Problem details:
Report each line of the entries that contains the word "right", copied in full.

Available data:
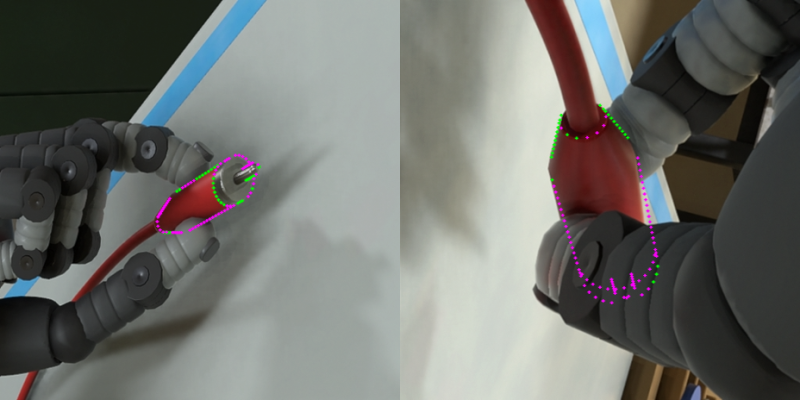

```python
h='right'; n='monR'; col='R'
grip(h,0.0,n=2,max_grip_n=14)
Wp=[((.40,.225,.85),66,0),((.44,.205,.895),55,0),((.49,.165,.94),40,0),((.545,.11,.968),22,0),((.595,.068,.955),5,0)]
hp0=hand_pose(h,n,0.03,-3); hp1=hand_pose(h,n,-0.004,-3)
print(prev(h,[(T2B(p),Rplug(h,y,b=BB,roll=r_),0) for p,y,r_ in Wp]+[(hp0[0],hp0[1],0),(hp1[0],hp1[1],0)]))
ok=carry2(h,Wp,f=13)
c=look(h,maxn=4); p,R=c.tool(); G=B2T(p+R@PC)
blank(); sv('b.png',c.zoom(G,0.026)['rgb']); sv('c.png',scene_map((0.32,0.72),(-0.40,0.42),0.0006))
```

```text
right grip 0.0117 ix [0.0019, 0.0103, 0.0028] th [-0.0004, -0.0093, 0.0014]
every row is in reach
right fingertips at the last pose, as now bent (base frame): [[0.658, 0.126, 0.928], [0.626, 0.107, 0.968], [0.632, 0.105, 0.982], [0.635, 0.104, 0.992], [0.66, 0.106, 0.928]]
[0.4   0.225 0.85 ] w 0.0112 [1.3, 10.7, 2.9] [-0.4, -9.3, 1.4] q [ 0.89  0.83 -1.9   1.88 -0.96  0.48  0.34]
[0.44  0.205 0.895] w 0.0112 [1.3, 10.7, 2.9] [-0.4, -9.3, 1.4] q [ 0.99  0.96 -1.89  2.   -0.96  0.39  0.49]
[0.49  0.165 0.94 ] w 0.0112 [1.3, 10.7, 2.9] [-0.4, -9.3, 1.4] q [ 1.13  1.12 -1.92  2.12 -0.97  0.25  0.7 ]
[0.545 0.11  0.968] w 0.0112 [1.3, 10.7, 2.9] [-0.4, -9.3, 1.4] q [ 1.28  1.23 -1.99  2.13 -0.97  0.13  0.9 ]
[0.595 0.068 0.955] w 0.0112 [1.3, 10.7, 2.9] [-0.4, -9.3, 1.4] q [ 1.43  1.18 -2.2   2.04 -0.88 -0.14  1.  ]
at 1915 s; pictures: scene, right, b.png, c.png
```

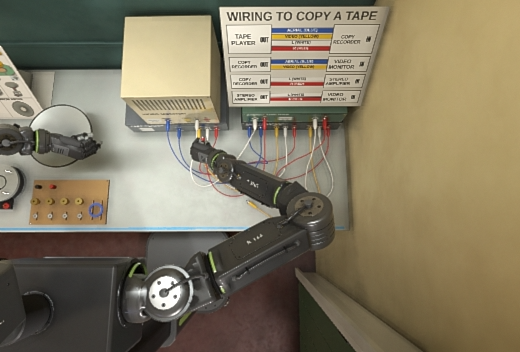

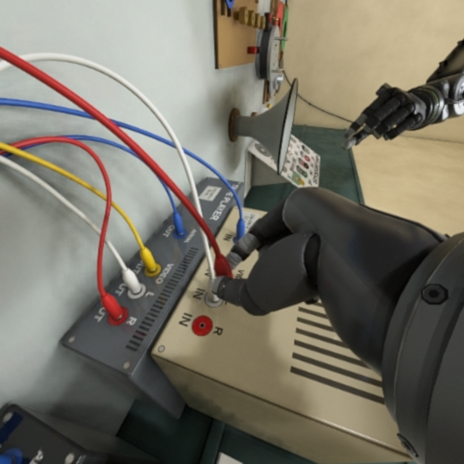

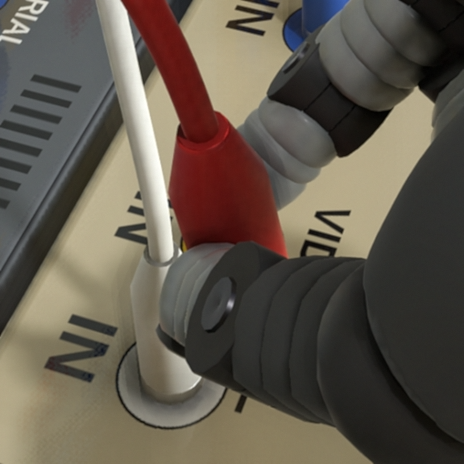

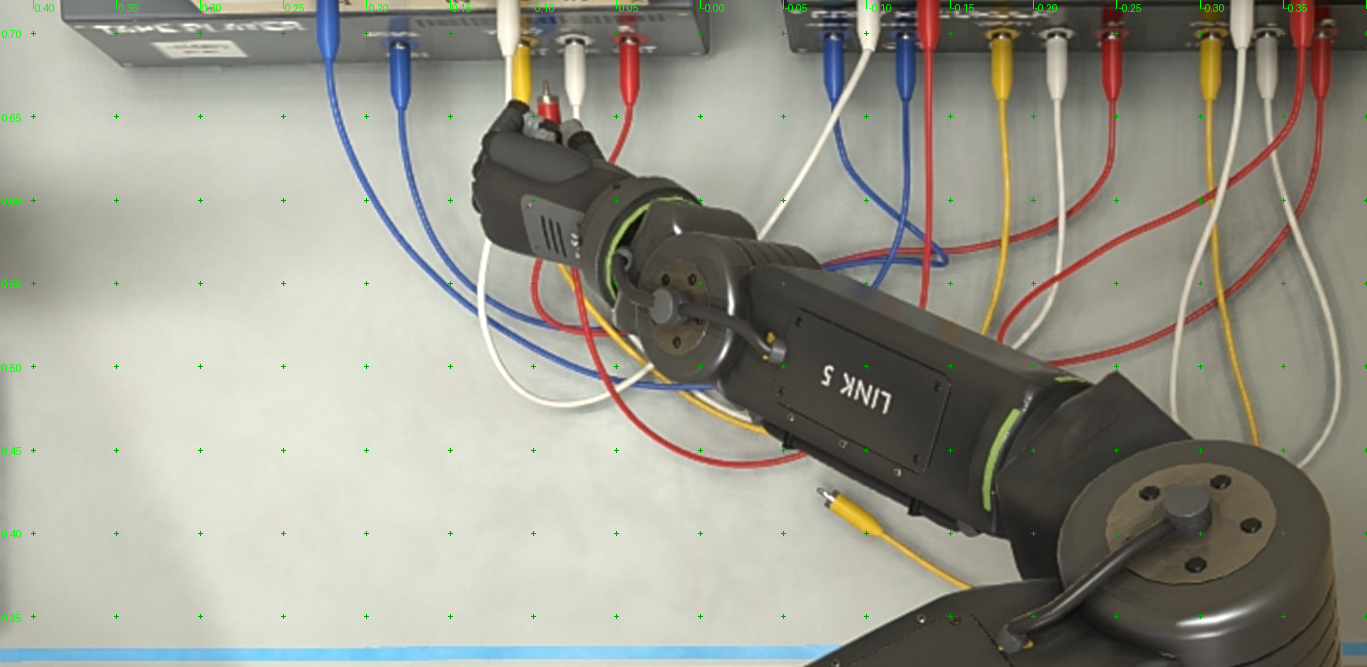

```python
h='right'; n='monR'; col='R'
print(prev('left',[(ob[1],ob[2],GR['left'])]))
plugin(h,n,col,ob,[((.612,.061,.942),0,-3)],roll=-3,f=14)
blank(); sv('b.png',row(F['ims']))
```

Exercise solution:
h='right'; n='monR'; col='R'
right grip 0.0117 ix [0.0019, 0.0103, 0.0028] th [-0.0004, -0.0093, 0.0014]
right fingertips at the last pose, as now bent (base frame): [[0.658, 0.126, 0.928], [0.626, 0.107, 0.968], [0.632, 0.105, 0.982], [0.635, 0.104, 0.992], [0.66, 0.106, 0.928]]
at 1915 s; pictures: scene, right, b.png, c.png
h='right'; n='monR'; col='R'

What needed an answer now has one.